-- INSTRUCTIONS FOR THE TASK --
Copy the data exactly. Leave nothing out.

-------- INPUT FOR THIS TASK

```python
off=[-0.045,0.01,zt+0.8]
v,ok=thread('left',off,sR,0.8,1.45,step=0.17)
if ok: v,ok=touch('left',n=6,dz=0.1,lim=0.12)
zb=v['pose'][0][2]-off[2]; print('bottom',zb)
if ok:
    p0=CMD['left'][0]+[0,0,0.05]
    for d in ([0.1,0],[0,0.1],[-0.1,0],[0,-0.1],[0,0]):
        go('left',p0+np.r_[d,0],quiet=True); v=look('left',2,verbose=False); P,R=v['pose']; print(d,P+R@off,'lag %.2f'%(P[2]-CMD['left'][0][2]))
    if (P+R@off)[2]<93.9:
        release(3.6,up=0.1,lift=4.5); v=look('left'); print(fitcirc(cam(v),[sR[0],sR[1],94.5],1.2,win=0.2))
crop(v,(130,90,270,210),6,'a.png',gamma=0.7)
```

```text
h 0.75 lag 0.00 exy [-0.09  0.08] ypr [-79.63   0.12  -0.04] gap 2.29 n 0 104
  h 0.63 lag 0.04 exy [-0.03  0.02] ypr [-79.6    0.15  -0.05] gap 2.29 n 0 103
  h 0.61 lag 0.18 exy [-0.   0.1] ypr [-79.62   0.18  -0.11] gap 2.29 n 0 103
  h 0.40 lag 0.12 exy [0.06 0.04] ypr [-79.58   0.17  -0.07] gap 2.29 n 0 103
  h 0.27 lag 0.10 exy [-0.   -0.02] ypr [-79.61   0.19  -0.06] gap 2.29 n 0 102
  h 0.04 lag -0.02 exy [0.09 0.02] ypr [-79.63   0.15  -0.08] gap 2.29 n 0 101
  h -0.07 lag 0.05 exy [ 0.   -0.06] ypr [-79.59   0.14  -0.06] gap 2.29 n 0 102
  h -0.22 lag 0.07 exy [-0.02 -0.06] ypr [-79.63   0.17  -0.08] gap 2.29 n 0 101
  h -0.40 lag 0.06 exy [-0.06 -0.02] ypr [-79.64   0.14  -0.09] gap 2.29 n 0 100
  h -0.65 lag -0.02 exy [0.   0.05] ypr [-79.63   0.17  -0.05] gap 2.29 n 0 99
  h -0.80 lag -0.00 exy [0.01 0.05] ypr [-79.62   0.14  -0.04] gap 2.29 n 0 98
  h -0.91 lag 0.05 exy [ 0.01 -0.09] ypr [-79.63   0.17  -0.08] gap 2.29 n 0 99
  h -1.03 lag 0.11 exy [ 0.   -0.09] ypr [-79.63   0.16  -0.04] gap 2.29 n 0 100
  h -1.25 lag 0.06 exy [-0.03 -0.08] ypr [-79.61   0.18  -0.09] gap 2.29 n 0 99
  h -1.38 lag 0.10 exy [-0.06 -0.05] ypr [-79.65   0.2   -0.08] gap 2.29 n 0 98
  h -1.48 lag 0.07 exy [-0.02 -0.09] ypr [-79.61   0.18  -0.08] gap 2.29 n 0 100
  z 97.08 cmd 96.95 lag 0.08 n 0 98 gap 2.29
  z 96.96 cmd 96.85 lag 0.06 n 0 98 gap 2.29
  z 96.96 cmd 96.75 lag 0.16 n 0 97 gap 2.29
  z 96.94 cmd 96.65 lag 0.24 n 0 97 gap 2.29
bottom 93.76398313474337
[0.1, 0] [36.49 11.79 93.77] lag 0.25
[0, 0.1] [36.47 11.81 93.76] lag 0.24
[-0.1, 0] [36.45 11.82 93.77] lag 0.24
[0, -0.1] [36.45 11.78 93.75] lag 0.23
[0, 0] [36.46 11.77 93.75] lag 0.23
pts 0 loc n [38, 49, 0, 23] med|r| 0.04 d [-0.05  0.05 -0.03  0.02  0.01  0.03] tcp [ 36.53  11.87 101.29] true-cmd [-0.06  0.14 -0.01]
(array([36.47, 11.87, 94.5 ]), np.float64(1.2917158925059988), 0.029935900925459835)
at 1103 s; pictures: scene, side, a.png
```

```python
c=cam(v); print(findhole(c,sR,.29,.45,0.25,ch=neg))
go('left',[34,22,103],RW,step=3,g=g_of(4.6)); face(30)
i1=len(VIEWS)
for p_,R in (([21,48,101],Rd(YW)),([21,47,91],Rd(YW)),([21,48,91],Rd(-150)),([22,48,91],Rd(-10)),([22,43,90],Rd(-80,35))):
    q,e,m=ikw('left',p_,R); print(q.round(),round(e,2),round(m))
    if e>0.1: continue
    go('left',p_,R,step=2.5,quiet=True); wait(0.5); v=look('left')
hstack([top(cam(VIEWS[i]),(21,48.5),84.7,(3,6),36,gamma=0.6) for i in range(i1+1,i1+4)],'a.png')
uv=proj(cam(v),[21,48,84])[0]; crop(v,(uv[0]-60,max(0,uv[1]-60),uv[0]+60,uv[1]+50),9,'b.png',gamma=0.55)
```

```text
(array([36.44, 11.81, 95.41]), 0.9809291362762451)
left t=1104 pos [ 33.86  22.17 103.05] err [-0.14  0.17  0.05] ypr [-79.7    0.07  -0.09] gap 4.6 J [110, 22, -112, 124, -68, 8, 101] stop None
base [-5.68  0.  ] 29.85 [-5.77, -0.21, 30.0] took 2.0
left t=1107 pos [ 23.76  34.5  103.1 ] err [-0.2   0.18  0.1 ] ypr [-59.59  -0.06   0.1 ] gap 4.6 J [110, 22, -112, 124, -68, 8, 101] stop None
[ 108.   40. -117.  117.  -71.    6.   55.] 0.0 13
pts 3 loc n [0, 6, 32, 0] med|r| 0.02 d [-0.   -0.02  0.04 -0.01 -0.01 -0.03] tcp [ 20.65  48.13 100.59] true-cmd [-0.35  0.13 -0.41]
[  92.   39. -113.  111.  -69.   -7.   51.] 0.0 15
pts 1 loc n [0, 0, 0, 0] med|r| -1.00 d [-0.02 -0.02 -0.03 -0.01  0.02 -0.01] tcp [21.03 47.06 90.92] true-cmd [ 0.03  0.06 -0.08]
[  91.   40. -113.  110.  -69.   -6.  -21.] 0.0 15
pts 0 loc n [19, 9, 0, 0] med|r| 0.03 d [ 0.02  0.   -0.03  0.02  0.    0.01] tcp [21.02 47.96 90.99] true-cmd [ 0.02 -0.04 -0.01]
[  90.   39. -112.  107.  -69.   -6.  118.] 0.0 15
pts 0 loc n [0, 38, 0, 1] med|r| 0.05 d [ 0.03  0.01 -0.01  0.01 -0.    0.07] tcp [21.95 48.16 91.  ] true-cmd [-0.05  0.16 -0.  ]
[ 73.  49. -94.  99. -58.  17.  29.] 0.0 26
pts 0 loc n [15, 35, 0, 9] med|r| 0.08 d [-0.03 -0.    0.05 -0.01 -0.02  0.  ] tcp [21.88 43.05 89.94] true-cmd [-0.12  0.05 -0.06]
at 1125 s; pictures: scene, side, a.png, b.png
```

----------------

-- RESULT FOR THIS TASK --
```python
off=[-0.045,0.01,zt+0.8]
v,ok=thread('left',off,sR,0.8,1.45,step=0.17)
if ok: v,ok=touch('left',n=6,dz=0.1,lim=0.12)
zb=v['pose'][0][2]-off[2]; print('bottom',zb)
if ok:
    p0=CMD['left'][0]+[0,0,0.05]
    for d in ([0.1,0],[0,0.1],[-0.1,0],[0,-0.1],[0,0]):
        go('left',p0+np.r_[d,0],quiet=True); v=look('left',2,verbose=False); P,R=v['pose']; print(d,P+R@off,'lag %.2f'%(P[2]-CMD['left'][0][2]))
    if (P+R@off)[2]<93.9:
        release(3.6,up=0.1,lift=4.5); v=look('left'); print(fitcirc(cam(v),[sR[0],sR[1],94.5],1.2,win=0.2))
crop(v,(130,90,270,210),6,'a.png',gamma=0.7)
```

```text
h 0.75 lag 0.00 exy [-0.09  0.08] ypr [-79.63   0.12  -0.04] gap 2.29 n 0 104
  h 0.63 lag 0.04 exy [-0.03  0.02] ypr [-79.6    0.15  -0.05] gap 2.29 n 0 103
  h 0.61 lag 0.18 exy [-0.   0.1] ypr [-79.62   0.18  -0.11] gap 2.29 n 0 103
  h 0.40 lag 0.12 exy [0.06 0.04] ypr [-79.58   0.17  -0.07] gap 2.29 n 0 103
  h 0.27 lag 0.10 exy [-0.   -0.02] ypr [-79.61   0.19  -0.06] gap 2.29 n 0 102
  h 0.04 lag -0.02 exy [0.09 0.02] ypr [-79.63   0.15  -0.08] gap 2.29 n 0 101
  h -0.07 lag 0.05 exy [ 0.   -0.06] ypr [-79.59   0.14  -0.06] gap 2.29 n 0 102
  h -0.22 lag 0.07 exy [-0.02 -0.06] ypr [-79.63   0.17  -0.08] gap 2.29 n 0 101
  h -0.40 lag 0.06 exy [-0.06 -0.02] ypr [-79.64   0.14  -0.09] gap 2.29 n 0 100
  h -0.65 lag -0.02 exy [0.   0.05] ypr [-79.63   0.17  -0.05] gap 2.29 n 0 99
  h -0.80 lag -0.00 exy [0.01 0.05] ypr [-79.62   0.14  -0.04] gap 2.29 n 0 98
  h -0.91 lag 0.05 exy [ 0.01 -0.09] ypr [-79.63   0.17  -0.08] gap 2.29 n 0 99
  h -1.03 lag 0.11 exy [ 0.   -0.09] ypr [-79.63   0.16  -0.04] gap 2.29 n 0 100
  h -1.25 lag 0.06 exy [-0.03 -0.08] ypr [-79.61   0.18  -0.09] gap 2.29 n 0 99
  h -1.38 lag 0.10 exy [-0.06 -0.05] ypr [-79.65   0.2   -0.08] gap 2.29 n 0 98
  h -1.48 lag 0.07 exy [-0.02 -0.09] ypr [-79.61   0.18  -0.08] gap 2.29 n 0 100
  z 97.08 cmd 96.95 lag 0.08 n 0 98 gap 2.29
  z 96.96 cmd 96.85 lag 0.06 n 0 98 gap 2.29
  z 96.96 cmd 96.75 lag 0.16 n 0 97 gap 2.29
  z 96.94 cmd 96.65 lag 0.24 n 0 97 gap 2.29
bottom 93.76398313474337
[0.1, 0] [36.49 11.79 93.77] lag 0.25
[0, 0.1] [36.47 11.81 93.76] lag 0.24
[-0.1, 0] [36.45 11.82 93.77] lag 0.24
[0, -0.1] [36.45 11.78 93.75] lag 0.23
[0, 0] [36.46 11.77 93.75] lag 0.23
pts 0 loc n [38, 49, 0, 23] med|r| 0.04 d [-0.05  0.05 -0.03  0.02  0.01  0.03] tcp [ 36.53  11.87 101.29] true-cmd [-0.06  0.14 -0.01]
(array([36.47, 11.87, 94.5 ]), np.float64(1.2917158925059988), 0.029935900925459835)
at 1103 s; pictures: scene, side, a.png
```

```python
c=cam(v); print(findhole(c,sR,.29,.45,0.25,ch=neg))
go('left',[34,22,103],RW,step=3,g=g_of(4.6)); face(30)
i1=len(VIEWS)
for p_,R in (([21,48,101],Rd(YW)),([21,47,91],Rd(YW)),([21,48,91],Rd(-150)),([22,48,91],Rd(-10)),([22,43,90],Rd(-80,35))):
    q,e,m=ikw('left',p_,R); print(q.round(),round(e,2),round(m))
    if e>0.1: continue
    go('left',p_,R,step=2.5,quiet=True); wait(0.5); v=look('left')
hstack([top(cam(VIEWS[i]),(21,48.5),84.7,(3,6),36,gamma=0.6) for i in range(i1+1,i1+4)],'a.png')
uv=proj(cam(v),[21,48,84])[0]; crop(v,(uv[0]-60,max(0,uv[1]-60),uv[0]+60,uv[1]+50),9,'b.png',gamma=0.55)
```

```text
(array([36.44, 11.81, 95.41]), 0.9809291362762451)
left t=1104 pos [ 33.86  22.17 103.05] err [-0.14  0.17  0.05] ypr [-79.7    0.07  -0.09] gap 4.6 J [110, 22, -112, 124, -68, 8, 101] stop None
base [-5.68  0.  ] 29.85 [-5.77, -0.21, 30.0] took 2.0
left t=1107 pos [ 23.76  34.5  103.1 ] err [-0.2   0.18  0.1 ] ypr [-59.59  -0.06   0.1 ] gap 4.6 J [110, 22, -112, 124, -68, 8, 101] stop None
[ 108.   40. -117.  117.  -71.    6.   55.] 0.0 13
pts 3 loc n [0, 6, 32, 0] med|r| 0.02 d [-0.   -0.02  0.04 -0.01 -0.01 -0.03] tcp [ 20.65  48.13 100.59] true-cmd [-0.35  0.13 -0.41]
[  92.   39. -113.  111.  -69.   -7.   51.] 0.0 15
pts 1 loc n [0, 0, 0, 0] med|r| -1.00 d [-0.02 -0.02 -0.03 -0.01  0.02 -0.01] tcp [21.03 47.06 90.92] true-cmd [ 0.03  0.06 -0.08]
[  91.   40. -113.  110.  -69.   -6.  -21.] 0.0 15
pts 0 loc n [19, 9, 0, 0] med|r| 0.03 d [ 0.02  0.   -0.03  0.02  0.    0.01] tcp [21.02 47.96 90.99] true-cmd [ 0.02 -0.04 -0.01]
[  90.   39. -112.  107.  -69.   -6.  118.] 0.0 15
pts 0 loc n [0, 38, 0, 1] med|r| 0.05 d [ 0.03  0.01 -0.01  0.01 -0.    0.07] tcp [21.95 48.16 91.  ] true-cmd [-0.05  0.16 -0.  ]
[ 73.  49. -94.  99. -58.  17.  29.] 0.0 26
pts 0 loc n [15, 35, 0, 9] med|r| 0.08 d [-0.03 -0.    0.05 -0.01 -0.02  0.  ] tcp [21.88 43.05 89.94] true-cmd [-0.12  0.05 -0.06]
at 1125 s; pictures: scene, side, a.png, b.png
```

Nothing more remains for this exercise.